Despite the fact that Eugenio Montale produced only five volumes of poetry in his first fifty years as a writer, when the Swedish Academy awarded the Italian poet and critic the 1975 Nobel Prize for Literature they called him "one of the most important poets of the contemporary West," according to a Publishers Weekly report. One of Montale's translators, Jonathan Galassi, echoed the enthusiastic terms of the Academy in his introduction to The Second Life of Art: Selected Essays of Eugenio Montale in which he referred to Montale as "one of the great artistic sensibilities of our time." In a short summary of critical opinion on Montale's work, Galassi continued: "Eugenio Montale has been widely acknowledged as the greatest Italian poet since [Giacomo] Leopardi and his work has won an admiring readership throughout the world.

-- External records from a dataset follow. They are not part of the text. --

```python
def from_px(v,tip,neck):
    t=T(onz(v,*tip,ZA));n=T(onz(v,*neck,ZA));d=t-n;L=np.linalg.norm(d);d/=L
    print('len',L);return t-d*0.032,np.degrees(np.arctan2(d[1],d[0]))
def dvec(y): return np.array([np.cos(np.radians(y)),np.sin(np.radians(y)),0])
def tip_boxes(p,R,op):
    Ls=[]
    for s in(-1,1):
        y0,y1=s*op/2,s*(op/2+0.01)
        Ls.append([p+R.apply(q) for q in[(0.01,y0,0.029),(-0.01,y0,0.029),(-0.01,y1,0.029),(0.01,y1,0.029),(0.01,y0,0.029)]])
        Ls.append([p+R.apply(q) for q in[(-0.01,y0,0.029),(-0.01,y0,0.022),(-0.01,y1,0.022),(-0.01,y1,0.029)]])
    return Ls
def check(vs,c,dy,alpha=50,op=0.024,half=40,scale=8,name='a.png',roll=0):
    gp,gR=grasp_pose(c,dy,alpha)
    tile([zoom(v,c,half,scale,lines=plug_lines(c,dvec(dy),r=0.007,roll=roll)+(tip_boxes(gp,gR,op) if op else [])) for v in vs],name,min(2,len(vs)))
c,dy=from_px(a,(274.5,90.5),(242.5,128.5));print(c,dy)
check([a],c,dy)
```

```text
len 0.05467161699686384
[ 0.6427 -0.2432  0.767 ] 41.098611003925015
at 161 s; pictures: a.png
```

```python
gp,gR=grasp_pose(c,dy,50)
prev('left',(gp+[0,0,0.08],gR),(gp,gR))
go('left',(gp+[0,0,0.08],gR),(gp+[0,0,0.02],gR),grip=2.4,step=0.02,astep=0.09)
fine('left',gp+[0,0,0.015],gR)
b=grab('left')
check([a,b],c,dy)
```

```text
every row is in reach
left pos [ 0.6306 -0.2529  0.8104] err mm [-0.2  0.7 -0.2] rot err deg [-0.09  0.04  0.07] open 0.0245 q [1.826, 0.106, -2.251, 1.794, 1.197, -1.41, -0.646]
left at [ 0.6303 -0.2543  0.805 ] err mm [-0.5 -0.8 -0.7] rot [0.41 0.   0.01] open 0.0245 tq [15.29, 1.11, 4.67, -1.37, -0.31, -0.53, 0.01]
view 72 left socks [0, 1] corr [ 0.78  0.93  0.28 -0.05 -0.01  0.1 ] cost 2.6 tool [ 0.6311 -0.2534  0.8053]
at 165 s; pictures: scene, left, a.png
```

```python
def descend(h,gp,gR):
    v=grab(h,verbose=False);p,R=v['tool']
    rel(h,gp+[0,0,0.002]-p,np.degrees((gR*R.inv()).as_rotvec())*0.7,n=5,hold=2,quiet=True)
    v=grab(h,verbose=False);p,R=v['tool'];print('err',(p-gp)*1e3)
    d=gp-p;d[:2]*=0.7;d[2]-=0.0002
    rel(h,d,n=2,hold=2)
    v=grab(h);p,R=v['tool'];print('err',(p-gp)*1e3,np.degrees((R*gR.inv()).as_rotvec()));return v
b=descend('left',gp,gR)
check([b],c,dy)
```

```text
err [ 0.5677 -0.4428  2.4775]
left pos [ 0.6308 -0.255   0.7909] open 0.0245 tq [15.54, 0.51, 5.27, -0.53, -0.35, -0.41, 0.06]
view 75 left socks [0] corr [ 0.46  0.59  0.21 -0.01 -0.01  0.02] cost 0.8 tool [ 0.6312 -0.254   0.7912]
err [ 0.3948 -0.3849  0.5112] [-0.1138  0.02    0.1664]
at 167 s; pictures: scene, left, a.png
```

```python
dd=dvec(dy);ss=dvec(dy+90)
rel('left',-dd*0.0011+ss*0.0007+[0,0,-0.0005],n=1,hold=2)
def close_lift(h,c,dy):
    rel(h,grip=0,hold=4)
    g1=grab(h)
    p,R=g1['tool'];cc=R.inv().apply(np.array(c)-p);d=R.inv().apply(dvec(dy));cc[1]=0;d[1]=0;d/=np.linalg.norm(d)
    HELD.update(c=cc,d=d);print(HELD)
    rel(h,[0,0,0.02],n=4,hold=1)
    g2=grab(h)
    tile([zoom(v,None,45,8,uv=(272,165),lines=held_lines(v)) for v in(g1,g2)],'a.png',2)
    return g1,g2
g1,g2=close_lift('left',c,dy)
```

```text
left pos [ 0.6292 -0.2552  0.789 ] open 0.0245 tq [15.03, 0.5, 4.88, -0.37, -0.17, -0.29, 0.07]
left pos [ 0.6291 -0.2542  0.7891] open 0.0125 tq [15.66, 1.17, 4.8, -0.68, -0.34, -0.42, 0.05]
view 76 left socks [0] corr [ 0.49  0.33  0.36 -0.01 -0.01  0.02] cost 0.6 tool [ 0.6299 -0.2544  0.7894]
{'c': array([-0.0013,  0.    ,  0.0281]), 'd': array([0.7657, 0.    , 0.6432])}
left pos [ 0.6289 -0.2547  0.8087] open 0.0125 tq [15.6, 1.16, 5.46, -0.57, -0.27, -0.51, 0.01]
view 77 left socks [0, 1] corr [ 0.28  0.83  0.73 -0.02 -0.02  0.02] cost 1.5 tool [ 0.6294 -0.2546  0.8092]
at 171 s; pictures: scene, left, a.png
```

His ... books of poems have, for thousands of readers, expressed something essential about our age."
Montale began writing poetry while a teenager, at the beginning of what was to be an upheaval in Italian lyric tradition. Describing the artistic milieu in which Montale began his life's work, D. S. Carne-Ross noted in the New York Review of Books: "The Italian who set out to write poetry in the second decade of the century had perhaps no harder task than his colleagues in France or America, but it was a different task. The problem was how to lower one's voice without being trivial or shapeless, how to raise it without repeating the gestures of an incommodious rhetoric. Italian was an intractable medium. Inveterately mandarin, weighed down by the almost Chinese burden of a six-hundred-year-old literary tradition, it was not a modern language." Not only did Italian writers of the period have to contend with the legacy of their rich cultural heritage, but they also had to deal with a more recent phenomenon in their literature: the influence of the prolific Italian poet, novelist, and dramatist, Gabriele D'Annunzio, whose highly embellished style seemed to have become the only legitimate mode of writing available to them. "Montale's radical renovation of Italian poetry," according to Galassi, "was motivated by a desire to 'come closer' to his own experience than the prevailing poetic language allowed him."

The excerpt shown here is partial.